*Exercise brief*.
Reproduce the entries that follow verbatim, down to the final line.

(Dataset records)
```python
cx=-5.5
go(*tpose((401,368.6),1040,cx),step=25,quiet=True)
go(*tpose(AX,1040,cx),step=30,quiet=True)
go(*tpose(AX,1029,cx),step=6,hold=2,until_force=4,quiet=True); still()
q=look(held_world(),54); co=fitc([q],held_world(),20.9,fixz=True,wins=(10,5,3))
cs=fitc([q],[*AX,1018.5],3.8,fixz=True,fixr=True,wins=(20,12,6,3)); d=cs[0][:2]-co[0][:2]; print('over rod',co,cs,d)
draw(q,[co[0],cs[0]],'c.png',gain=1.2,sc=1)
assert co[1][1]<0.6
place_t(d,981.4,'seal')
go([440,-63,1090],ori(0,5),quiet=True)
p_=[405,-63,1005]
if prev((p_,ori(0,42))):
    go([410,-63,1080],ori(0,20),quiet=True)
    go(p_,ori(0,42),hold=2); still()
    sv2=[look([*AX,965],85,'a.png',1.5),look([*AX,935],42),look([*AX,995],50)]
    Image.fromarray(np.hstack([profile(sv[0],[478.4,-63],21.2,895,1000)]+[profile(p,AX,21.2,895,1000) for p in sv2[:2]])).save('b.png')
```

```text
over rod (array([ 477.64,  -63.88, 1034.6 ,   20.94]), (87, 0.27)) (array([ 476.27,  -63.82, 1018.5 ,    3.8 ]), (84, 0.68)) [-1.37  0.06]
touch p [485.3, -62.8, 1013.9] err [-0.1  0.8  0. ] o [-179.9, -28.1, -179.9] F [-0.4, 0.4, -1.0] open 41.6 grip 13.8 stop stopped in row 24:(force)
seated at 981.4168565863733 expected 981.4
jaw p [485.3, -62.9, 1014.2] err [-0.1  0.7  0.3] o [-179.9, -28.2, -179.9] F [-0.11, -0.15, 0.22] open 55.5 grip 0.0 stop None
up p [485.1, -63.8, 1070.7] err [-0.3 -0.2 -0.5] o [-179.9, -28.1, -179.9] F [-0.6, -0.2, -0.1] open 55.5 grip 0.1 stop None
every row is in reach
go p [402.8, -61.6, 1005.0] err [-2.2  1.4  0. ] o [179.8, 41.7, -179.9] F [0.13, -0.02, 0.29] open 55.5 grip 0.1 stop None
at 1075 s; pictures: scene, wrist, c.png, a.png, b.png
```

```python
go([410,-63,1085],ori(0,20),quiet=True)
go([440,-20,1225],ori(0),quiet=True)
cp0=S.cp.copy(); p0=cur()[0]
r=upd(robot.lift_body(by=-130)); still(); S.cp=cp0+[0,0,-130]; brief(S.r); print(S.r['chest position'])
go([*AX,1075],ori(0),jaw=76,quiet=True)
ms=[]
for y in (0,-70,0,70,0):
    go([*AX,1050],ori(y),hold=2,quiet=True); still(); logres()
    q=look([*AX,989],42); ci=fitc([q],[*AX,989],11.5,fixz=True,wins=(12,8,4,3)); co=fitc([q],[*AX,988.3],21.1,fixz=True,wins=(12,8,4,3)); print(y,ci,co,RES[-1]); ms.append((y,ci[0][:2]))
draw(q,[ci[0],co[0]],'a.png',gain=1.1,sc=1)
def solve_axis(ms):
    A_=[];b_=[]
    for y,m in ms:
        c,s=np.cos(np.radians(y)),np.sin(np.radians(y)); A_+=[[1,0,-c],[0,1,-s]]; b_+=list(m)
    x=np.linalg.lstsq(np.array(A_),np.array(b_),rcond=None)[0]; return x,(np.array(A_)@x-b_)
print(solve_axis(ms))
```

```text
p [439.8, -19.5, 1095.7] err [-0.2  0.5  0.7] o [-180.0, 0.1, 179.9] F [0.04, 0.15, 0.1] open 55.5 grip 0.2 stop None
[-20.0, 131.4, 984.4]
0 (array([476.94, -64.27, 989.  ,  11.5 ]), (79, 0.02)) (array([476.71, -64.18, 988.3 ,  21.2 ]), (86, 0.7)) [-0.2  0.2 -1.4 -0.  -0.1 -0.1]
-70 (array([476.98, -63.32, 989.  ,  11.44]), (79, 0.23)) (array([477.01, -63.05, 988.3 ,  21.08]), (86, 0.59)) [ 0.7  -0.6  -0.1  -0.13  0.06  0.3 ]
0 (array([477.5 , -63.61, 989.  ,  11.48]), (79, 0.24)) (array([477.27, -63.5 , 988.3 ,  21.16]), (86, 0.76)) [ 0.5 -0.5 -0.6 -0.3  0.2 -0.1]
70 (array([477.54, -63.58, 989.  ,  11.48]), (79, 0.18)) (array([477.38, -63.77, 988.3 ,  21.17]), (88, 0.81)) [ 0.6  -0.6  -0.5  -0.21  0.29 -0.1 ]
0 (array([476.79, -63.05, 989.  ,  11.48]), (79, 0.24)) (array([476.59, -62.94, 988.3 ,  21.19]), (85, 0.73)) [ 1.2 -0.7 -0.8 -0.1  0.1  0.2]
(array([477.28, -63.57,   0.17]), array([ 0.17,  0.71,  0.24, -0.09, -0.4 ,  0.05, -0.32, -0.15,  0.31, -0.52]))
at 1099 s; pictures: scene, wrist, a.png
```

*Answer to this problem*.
```python
cx=-5.5
go(*tpose((401,368.6),1040,cx),step=25,quiet=True)
go(*tpose(AX,1040,cx),step=30,quiet=True)
go(*tpose(AX,1029,cx),step=6,hold=2,until_force=4,quiet=True); still()
q=look(held_world(),54); co=fitc([q],held_world(),20.9,fixz=True,wins=(10,5,3))
cs=fitc([q],[*AX,1018.5],3.8,fixz=True,fixr=True,wins=(20,12,6,3)); d=cs[0][:2]-co[0][:2]; print('over rod',co,cs,d)
draw(q,[co[0],cs[0]],'c.png',gain=1.2,sc=1)
assert co[1][1]<0.6
place_t(d,981.4,'seal')
go([440,-63,1090],ori(0,5),quiet=True)
p_=[405,-63,1005]
if prev((p_,ori(0,42))):
    go([410,-63,1080],ori(0,20),quiet=True)
    go(p_,ori(0,42),hold=2); still()
    sv2=[look([*AX,965],85,'a.png',1.5),look([*AX,935],42),look([*AX,995],50)]
    Image.fromarray(np.hstack([profile(sv[0],[478.4,-63],21.2,895,1000)]+[profile(p,AX,21.2,895,1000) for p in sv2[:2]])).save('b.png')
```

```text
over rod (array([ 477.64,  -63.88, 1034.6 ,   20.94]), (87, 0.27)) (array([ 476.27,  -63.82, 1018.5 ,    3.8 ]), (84, 0.68)) [-1.37  0.06]
touch p [485.3, -62.8, 1013.9] err [-0.1  0.8  0. ] o [-179.9, -28.1, -179.9] F [-0.4, 0.4, -1.0] open 41.6 grip 13.8 stop stopped in row 24:(force)
seated at 981.4168565863733 expected 981.4
jaw p [485.3, -62.9, 1014.2] err [-0.1  0.7  0.3] o [-179.9, -28.2, -179.9] F [-0.11, -0.15, 0.22] open 55.5 grip 0.0 stop None
up p [485.1, -63.8, 1070.7] err [-0.3 -0.2 -0.5] o [-179.9, -28.1, -179.9] F [-0.6, -0.2, -0.1] open 55.5 grip 0.1 stop None
every row is in reach
go p [402.8, -61.6, 1005.0] err [-2.2  1.4  0. ] o [179.8, 41.7, -179.9] F [0.13, -0.02, 0.29] open 55.5 grip 0.1 stop None
at 1075 s; pictures: scene, wrist, c.png, a.png, b.png
```

```python
go([410,-63,1085],ori(0,20),quiet=True)
go([440,-20,1225],ori(0),quiet=True)
cp0=S.cp.copy(); p0=cur()[0]
r=upd(robot.lift_body(by=-130)); still(); S.cp=cp0+[0,0,-130]; brief(S.r); print(S.r['chest position'])
go([*AX,1075],ori(0),jaw=76,quiet=True)
ms=[]
for y in (0,-70,0,70,0):
    go([*AX,1050],ori(y),hold=2,quiet=True); still(); logres()
    q=look([*AX,989],42); ci=fitc([q],[*AX,989],11.5,fixz=True,wins=(12,8,4,3)); co=fitc([q],[*AX,988.3],21.1,fixz=True,wins=(12,8,4,3)); print(y,ci,co,RES[-1]); ms.append((y,ci[0][:2]))
draw(q,[ci[0],co[0]],'a.png',gain=1.1,sc=1)
def solve_axis(ms):
    A_=[];b_=[]
    for y,m in ms:
        c,s=np.cos(np.radians(y)),np.sin(np.radians(y)); A_+=[[1,0,-c],[0,1,-s]]; b_+=list(m)
    x=np.linalg.lstsq(np.array(A_),np.array(b_),rcond=None)[0]; return x,(np.array(A_)@x-b_)
print(solve_axis(ms))
```

```text
p [439.8, -19.5, 1095.7] err [-0.2  0.5  0.7] o [-180.0, 0.1, 179.9] F [0.04, 0.15, 0.1] open 55.5 grip 0.2 stop None
[-20.0, 131.4, 984.4]
0 (array([476.94, -64.27, 989.  ,  11.5 ]), (79, 0.02)) (array([476.71, -64.18, 988.3 ,  21.2 ]), (86, 0.7)) [-0.2  0.2 -1.4 -0.  -0.1 -0.1]
-70 (array([476.98, -63.32, 989.  ,  11.44]), (79, 0.23)) (array([477.01, -63.05, 988.3 ,  21.08]), (86, 0.59)) [ 0.7  -0.6  -0.1  -0.13  0.06  0.3 ]
0 (array([477.5 , -63.61, 989.  ,  11.48]), (79, 0.24)) (array([477.27, -63.5 , 988.3 ,  21.16]), (86, 0.76)) [ 0.5 -0.5 -0.6 -0.3  0.2 -0.1]
70 (array([477.54, -63.58, 989.  ,  11.48]), (79, 0.18)) (array([477.38, -63.77, 988.3 ,  21.17]), (88, 0.81)) [ 0.6  -0.6  -0.5  -0.21  0.29 -0.1 ]
0 (array([476.79, -63.05, 989.  ,  11.48]), (79, 0.24)) (array([476.59, -62.94, 988.3 ,  21.19]), (85, 0.73)) [ 1.2 -0.7 -0.8 -0.1  0.1  0.2]
(array([477.28, -63.57,   0.17]), array([ 0.17,  0.71,  0.24, -0.09, -0.4 ,  0.05, -0.32, -0.15,  0.31, -0.52]))
at 1099 s; pictures: scene, wrist, a.png
```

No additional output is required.